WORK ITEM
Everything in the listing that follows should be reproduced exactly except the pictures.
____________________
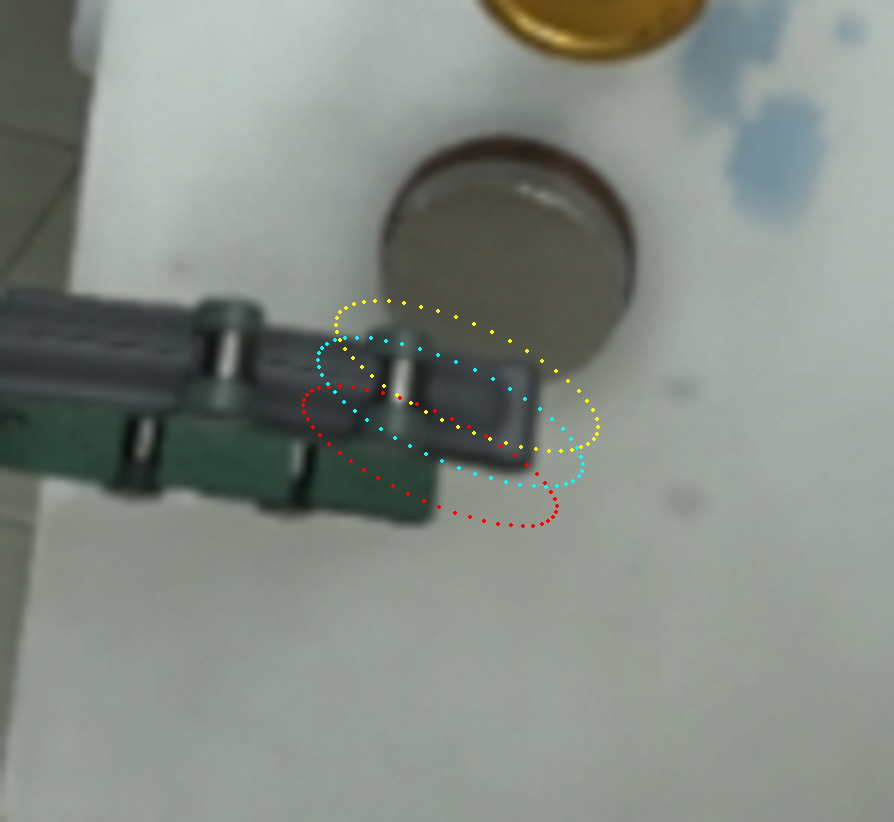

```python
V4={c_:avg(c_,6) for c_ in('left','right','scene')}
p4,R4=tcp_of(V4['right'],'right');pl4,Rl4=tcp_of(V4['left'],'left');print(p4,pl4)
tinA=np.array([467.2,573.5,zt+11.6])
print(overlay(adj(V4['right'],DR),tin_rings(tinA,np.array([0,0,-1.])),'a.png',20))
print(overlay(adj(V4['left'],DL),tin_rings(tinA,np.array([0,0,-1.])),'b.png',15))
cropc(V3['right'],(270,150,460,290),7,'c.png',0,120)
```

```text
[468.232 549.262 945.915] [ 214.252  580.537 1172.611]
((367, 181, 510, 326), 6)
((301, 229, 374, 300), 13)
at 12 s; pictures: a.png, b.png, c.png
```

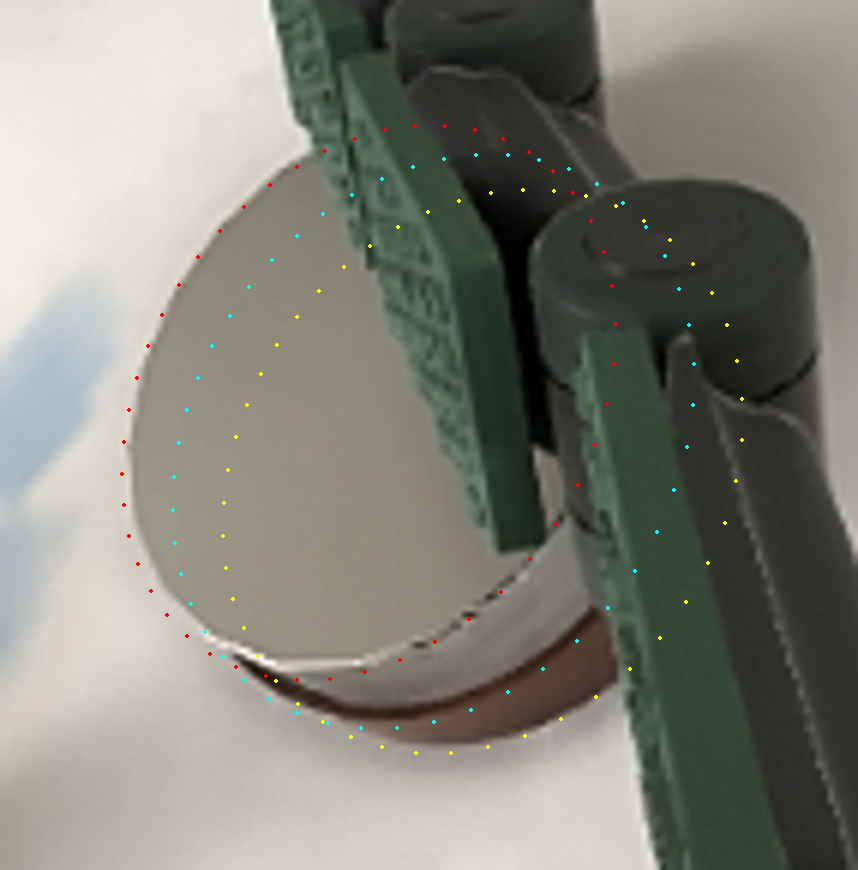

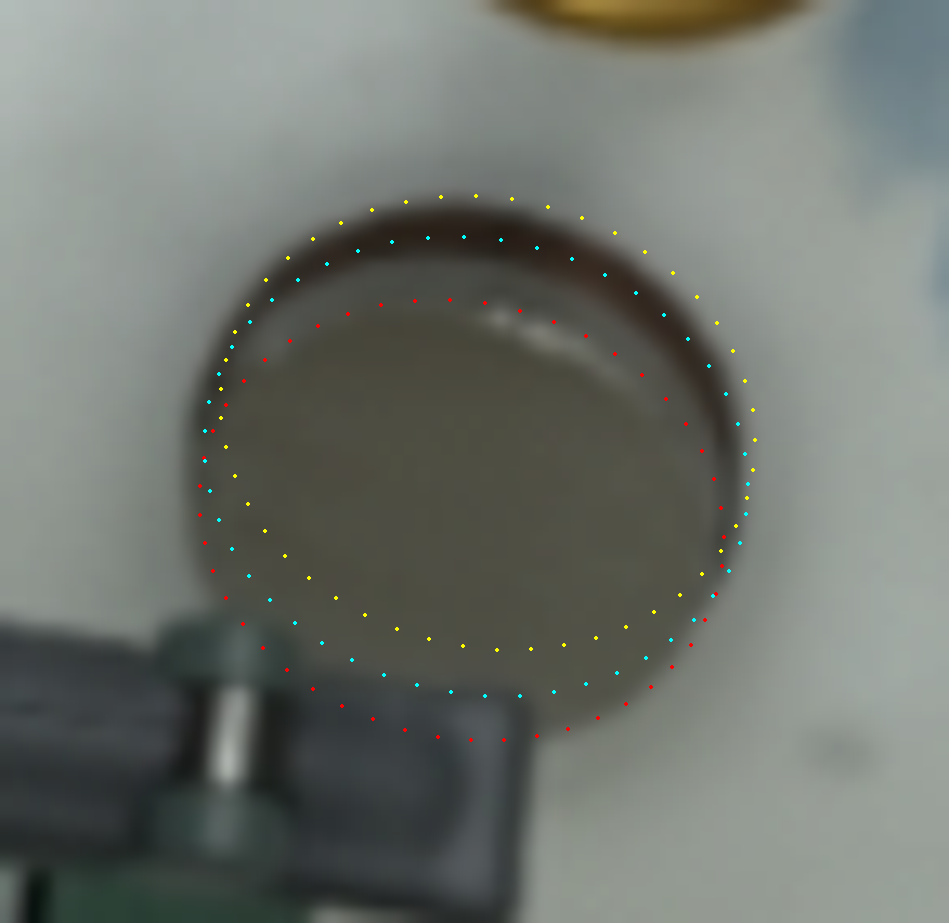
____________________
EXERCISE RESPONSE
```python
V4={c_:avg(c_,6) for c_ in('left','right','scene')}
p4,R4=tcp_of(V4['right'],'right');pl4,Rl4=tcp_of(V4['left'],'left');print(p4,pl4)
tinA=np.array([467.2,573.5,zt+11.6])
print(overlay(adj(V4['right'],DR),tin_rings(tinA,np.array([0,0,-1.])),'a.png',20))
print(overlay(adj(V4['left'],DL),tin_rings(tinA,np.array([0,0,-1.])),'b.png',15))
cropc(V3['right'],(270,150,460,290),7,'c.png',0,120)
```

```text
[468.232 549.262 945.915] [ 214.252  580.537 1172.611]
((367, 181, 510, 326), 6)
((301, 229, 374, 300), 13)
at 12 s; pictures: a.png, b.png, c.png
```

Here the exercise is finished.